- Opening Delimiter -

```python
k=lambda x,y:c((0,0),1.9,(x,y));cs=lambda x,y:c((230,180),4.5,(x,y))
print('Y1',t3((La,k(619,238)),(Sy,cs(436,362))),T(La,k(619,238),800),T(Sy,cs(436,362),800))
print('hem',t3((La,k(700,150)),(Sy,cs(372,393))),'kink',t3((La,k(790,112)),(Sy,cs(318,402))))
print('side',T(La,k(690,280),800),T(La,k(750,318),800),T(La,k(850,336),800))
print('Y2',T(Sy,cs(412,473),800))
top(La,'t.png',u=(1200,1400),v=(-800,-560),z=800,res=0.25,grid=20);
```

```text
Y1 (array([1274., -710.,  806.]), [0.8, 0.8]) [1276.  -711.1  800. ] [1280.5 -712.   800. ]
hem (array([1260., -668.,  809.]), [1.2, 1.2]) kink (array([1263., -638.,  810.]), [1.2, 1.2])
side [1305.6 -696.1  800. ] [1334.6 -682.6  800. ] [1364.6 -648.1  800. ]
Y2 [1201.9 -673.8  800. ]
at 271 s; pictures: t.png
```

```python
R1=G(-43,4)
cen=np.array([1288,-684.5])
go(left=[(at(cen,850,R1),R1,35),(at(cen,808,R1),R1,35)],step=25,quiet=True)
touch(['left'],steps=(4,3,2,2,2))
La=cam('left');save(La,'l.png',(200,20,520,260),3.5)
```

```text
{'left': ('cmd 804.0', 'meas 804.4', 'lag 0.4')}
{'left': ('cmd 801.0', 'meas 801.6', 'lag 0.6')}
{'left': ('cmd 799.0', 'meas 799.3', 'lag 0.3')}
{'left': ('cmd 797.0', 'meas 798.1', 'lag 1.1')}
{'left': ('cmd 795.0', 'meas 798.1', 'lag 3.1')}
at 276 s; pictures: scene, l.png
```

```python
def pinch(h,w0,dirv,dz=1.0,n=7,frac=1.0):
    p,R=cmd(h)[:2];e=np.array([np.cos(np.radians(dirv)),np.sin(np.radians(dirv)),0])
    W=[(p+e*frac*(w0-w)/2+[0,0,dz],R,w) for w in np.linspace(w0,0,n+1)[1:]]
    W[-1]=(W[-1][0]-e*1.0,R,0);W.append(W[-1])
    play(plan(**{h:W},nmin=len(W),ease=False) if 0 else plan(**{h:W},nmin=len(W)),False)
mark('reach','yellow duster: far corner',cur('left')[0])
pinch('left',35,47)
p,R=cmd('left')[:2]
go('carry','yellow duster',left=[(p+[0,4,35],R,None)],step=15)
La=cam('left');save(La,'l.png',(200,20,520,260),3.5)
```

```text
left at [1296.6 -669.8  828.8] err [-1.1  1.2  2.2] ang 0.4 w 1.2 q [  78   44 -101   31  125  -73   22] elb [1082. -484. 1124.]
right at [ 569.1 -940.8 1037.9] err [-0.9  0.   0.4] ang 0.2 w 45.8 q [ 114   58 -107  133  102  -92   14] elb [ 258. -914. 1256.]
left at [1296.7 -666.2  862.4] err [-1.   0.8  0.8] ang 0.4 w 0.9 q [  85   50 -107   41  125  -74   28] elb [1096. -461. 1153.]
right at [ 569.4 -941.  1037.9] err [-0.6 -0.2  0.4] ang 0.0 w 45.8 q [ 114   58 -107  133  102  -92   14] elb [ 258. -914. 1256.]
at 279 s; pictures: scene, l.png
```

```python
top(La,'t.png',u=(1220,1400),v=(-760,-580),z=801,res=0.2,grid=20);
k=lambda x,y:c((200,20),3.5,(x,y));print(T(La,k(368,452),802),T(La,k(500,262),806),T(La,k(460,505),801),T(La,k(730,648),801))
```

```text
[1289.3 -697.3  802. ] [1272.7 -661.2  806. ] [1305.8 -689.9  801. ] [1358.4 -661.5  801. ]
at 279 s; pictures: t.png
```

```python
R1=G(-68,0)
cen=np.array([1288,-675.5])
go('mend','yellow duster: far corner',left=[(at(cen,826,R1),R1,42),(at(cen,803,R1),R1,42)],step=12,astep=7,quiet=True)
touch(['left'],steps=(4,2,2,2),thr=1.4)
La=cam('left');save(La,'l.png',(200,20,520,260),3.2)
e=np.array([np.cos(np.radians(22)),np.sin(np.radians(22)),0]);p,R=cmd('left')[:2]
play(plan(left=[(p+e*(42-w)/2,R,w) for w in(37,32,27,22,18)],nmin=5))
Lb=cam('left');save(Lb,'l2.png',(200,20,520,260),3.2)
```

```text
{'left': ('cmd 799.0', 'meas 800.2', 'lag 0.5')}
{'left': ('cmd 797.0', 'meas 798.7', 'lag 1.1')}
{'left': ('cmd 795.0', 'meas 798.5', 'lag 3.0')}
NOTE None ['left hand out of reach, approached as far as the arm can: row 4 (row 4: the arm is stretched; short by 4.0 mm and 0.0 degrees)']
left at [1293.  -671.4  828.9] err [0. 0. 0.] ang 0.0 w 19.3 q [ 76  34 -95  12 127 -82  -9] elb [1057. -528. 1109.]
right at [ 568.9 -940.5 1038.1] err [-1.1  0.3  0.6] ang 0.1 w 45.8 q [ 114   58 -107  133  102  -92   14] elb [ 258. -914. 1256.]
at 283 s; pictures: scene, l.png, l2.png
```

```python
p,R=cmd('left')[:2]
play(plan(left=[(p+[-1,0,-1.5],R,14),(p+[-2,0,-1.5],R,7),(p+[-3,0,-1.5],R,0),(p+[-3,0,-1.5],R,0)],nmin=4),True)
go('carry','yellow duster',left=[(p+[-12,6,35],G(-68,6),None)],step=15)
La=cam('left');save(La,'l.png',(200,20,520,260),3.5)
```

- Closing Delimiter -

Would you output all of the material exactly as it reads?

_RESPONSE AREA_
```python
k=lambda x,y:c((0,0),1.9,(x,y));cs=lambda x,y:c((230,180),4.5,(x,y))
print('Y1',t3((La,k(619,238)),(Sy,cs(436,362))),T(La,k(619,238),800),T(Sy,cs(436,362),800))
print('hem',t3((La,k(700,150)),(Sy,cs(372,393))),'kink',t3((La,k(790,112)),(Sy,cs(318,402))))
print('side',T(La,k(690,280),800),T(La,k(750,318),800),T(La,k(850,336),800))
print('Y2',T(Sy,cs(412,473),800))
top(La,'t.png',u=(1200,1400),v=(-800,-560),z=800,res=0.25,grid=20);
```

```text
Y1 (array([1274., -710.,  806.]), [0.8, 0.8]) [1276.  -711.1  800. ] [1280.5 -712.   800. ]
hem (array([1260., -668.,  809.]), [1.2, 1.2]) kink (array([1263., -638.,  810.]), [1.2, 1.2])
side [1305.6 -696.1  800. ] [1334.6 -682.6  800. ] [1364.6 -648.1  800. ]
Y2 [1201.9 -673.8  800. ]
at 271 s; pictures: t.png
```

```python
R1=G(-43,4)
cen=np.array([1288,-684.5])
go(left=[(at(cen,850,R1),R1,35),(at(cen,808,R1),R1,35)],step=25,quiet=True)
touch(['left'],steps=(4,3,2,2,2))
La=cam('left');save(La,'l.png',(200,20,520,260),3.5)
```

```text
{'left': ('cmd 804.0', 'meas 804.4', 'lag 0.4')}
{'left': ('cmd 801.0', 'meas 801.6', 'lag 0.6')}
{'left': ('cmd 799.0', 'meas 799.3', 'lag 0.3')}
{'left': ('cmd 797.0', 'meas 798.1', 'lag 1.1')}
{'left': ('cmd 795.0', 'meas 798.1', 'lag 3.1')}
at 276 s; pictures: scene, l.png
```

```python
def pinch(h,w0,dirv,dz=1.0,n=7,frac=1.0):
    p,R=cmd(h)[:2];e=np.array([np.cos(np.radians(dirv)),np.sin(np.radians(dirv)),0])
    W=[(p+e*frac*(w0-w)/2+[0,0,dz],R,w) for w in np.linspace(w0,0,n+1)[1:]]
    W[-1]=(W[-1][0]-e*1.0,R,0);W.append(W[-1])
    play(plan(**{h:W},nmin=len(W),ease=False) if 0 else plan(**{h:W},nmin=len(W)),False)
mark('reach','yellow duster: far corner',cur('left')[0])
pinch('left',35,47)
p,R=cmd('left')[:2]
go('carry','yellow duster',left=[(p+[0,4,35],R,None)],step=15)
La=cam('left');save(La,'l.png',(200,20,520,260),3.5)
```

```text
left at [1296.6 -669.8  828.8] err [-1.1  1.2  2.2] ang 0.4 w 1.2 q [  78   44 -101   31  125  -73   22] elb [1082. -484. 1124.]
right at [ 569.1 -940.8 1037.9] err [-0.9  0.   0.4] ang 0.2 w 45.8 q [ 114   58 -107  133  102  -92   14] elb [ 258. -914. 1256.]
left at [1296.7 -666.2  862.4] err [-1.   0.8  0.8] ang 0.4 w 0.9 q [  85   50 -107   41  125  -74   28] elb [1096. -461. 1153.]
right at [ 569.4 -941.  1037.9] err [-0.6 -0.2  0.4] ang 0.0 w 45.8 q [ 114   58 -107  133  102  -92   14] elb [ 258. -914. 1256.]
at 279 s; pictures: scene, l.png
```

```python
top(La,'t.png',u=(1220,1400),v=(-760,-580),z=801,res=0.2,grid=20);
k=lambda x,y:c((200,20),3.5,(x,y));print(T(La,k(368,452),802),T(La,k(500,262),806),T(La,k(460,505),801),T(La,k(730,648),801))
```

```text
[1289.3 -697.3  802. ] [1272.7 -661.2  806. ] [1305.8 -689.9  801. ] [1358.4 -661.5  801. ]
at 279 s; pictures: t.png
```

```python
R1=G(-68,0)
cen=np.array([1288,-675.5])
go('mend','yellow duster: far corner',left=[(at(cen,826,R1),R1,42),(at(cen,803,R1),R1,42)],step=12,astep=7,quiet=True)
touch(['left'],steps=(4,2,2,2),thr=1.4)
La=cam('left');save(La,'l.png',(200,20,520,260),3.2)
e=np.array([np.cos(np.radians(22)),np.sin(np.radians(22)),0]);p,R=cmd('left')[:2]
play(plan(left=[(p+e*(42-w)/2,R,w) for w in(37,32,27,22,18)],nmin=5))
Lb=cam('left');save(Lb,'l2.png',(200,20,520,260),3.2)
```

```text
{'left': ('cmd 799.0', 'meas 800.2', 'lag 0.5')}
{'left': ('cmd 797.0', 'meas 798.7', 'lag 1.1')}
{'left': ('cmd 795.0', 'meas 798.5', 'lag 3.0')}
NOTE None ['left hand out of reach, approached as far as the arm can: row 4 (row 4: the arm is stretched; short by 4.0 mm and 0.0 degrees)']
left at [1293.  -671.4  828.9] err [0. 0. 0.] ang 0.0 w 19.3 q [ 76  34 -95  12 127 -82  -9] elb [1057. -528. 1109.]
right at [ 568.9 -940.5 1038.1] err [-1.1  0.3  0.6] ang 0.1 w 45.8 q [ 114   58 -107  133  102  -92   14] elb [ 258. -914. 1256.]
at 283 s; pictures: scene, l.png, l2.png
```

```python
p,R=cmd('left')[:2]
play(plan(left=[(p+[-1,0,-1.5],R,14),(p+[-2,0,-1.5],R,7),(p+[-3,0,-1.5],R,0),(p+[-3,0,-1.5],R,0)],nmin=4),True)
go('carry','yellow duster',left=[(p+[-12,6,35],G(-68,6),None)],step=15)
La=cam('left');save(La,'l.png',(200,20,520,260),3.5)
```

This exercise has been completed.